The anti-inflammatory effects of melatonin had been reported in various in-vitro studies and animal models.23–25 Chronic inflammation was also a risk factor for IDD and has been reported to be related with the development of IDD and the back pain.26,27 In this study, higher plasma melatonin was associated lower IL6 and TNF-α concentrations, and it provided us a highlighted information that melatonin supplementation, which would increase the plasma melatonin, might provide a significant therapy effect through down-regulation of the inflammation. The anti-inflammation effect of melatonin was also approved in IDD animal and cell models in previous studies,11,28 more studies on the melatonin supplementation on the proinflammatory factors in IDD patients would help in the understanding of the therapy effects of melatonin on IDD.

There were several strengths and limitations in this current study. The strengths included the relative comprehensive clinical and laboratory characteristics as well as a fixed time-point of the blood collection. While, there were also several limitations should be noted. First, several types, such as herniation, Schmorl’s node, Modic changes and so on, are included in the IDD, however, only the intervertebral herniation cases were included in the analyses. The melatonin concentrations in different IDD subtypes would help the understanding of the effects of melatonin on IDD incidence and we would like to presenting the melatonin levels in different IDD subtypes. Second, the absence of NP melatonin data weaken the mechanism detection on the effects of melatonin. Third, it was hard to detect the prognosis effect of plasma for the IDD progression without a long-term follow-up. In the advanced clinical studies, the melatonin levels in IDD subtypes, NP tissues and follow-up data would be included in the studies and thus provide more knowledge on the effects of melatonin on IDD incidence and progression.

Conclusions

In conclusion, the plasma melatonin was significantly decreased in the IDD cases and plasma melatonin could be used as a diagnostic biomarker for IDD. Advanced analyses demonstrated that lower plasma melatonin was associated with longer disease duration, elevated disease severity and higher inflammatory cytokines levels in IDD patients.

Funding Statement

No funding exists in this study.

Abbreviations

IDD, intervertebral disc degeneration; LDH, lumbar disc herniation; MRI, magnetic resonance imaging; DM, diabetic mellitus; SD, stand difference; ANOVA, one-way analysis of variance; IL-1β, interleukin-1β; IL6, interleukin-6; TNF-α, tumor necrosis factor-α; BMI, body mass index.

Data Sharing Statement

The datasets used and analyzed during the current study are available from the corresponding author on reasonable request.

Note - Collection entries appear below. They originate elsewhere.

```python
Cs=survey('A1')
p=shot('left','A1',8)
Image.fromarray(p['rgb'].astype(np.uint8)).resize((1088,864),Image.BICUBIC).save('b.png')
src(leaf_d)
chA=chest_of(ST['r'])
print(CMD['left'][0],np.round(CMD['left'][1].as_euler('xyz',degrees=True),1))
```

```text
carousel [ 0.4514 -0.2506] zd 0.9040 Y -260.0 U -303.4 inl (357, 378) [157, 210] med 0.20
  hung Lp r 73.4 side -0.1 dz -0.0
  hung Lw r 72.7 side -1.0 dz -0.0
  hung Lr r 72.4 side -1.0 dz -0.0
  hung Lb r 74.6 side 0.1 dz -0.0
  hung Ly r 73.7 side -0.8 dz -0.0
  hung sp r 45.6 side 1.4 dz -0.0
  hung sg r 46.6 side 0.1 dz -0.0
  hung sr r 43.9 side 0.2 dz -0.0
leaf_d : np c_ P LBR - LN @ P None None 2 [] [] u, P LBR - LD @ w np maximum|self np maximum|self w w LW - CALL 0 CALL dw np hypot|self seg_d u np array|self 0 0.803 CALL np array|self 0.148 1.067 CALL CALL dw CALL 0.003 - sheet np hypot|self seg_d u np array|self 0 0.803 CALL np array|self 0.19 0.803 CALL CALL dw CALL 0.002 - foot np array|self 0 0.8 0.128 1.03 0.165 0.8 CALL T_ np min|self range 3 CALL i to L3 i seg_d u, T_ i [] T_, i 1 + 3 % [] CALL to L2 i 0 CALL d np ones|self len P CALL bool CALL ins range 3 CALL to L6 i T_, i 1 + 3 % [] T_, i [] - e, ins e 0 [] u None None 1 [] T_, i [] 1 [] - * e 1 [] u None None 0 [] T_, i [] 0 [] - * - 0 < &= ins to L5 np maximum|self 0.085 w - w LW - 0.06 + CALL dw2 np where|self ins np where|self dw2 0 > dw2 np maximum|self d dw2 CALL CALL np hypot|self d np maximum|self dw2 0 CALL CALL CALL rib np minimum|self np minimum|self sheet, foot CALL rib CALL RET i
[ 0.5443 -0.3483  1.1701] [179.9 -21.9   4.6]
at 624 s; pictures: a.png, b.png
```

Ethics Approval and Consent to Participate

This study protocol was approved by the Ethical Committee of the First Affiliated Hospital of Soochow University (2020-186). The written informed consents were obtained by all IDD cases and healthy volunteers.

Consent for Publication

All authors have approved the final version of the manuscript and consented for publication.

Author Contributions

YXT, YMJ and HLY conceived of the study. YXT, XM, JP, WYH, KCW, HLY acquired samples and/or clinical data. YXT, YMJ, XM, JJS, KCW, HLY performed the statistical analysis. YXT, YMJ, XM, JP, HLY provided analysis and/or interpretation of data. All authors made substantial contributions to conception and design, acquisition of data, or analysis and interpretation of data; took part in drafting the article or revising it critically for important intellectual content; agreed to submit to the current journal; gave final approval of the version to be published; and agree to be accountable for all aspects of the work.

Disclosure

The authors declare that they have no competing interests.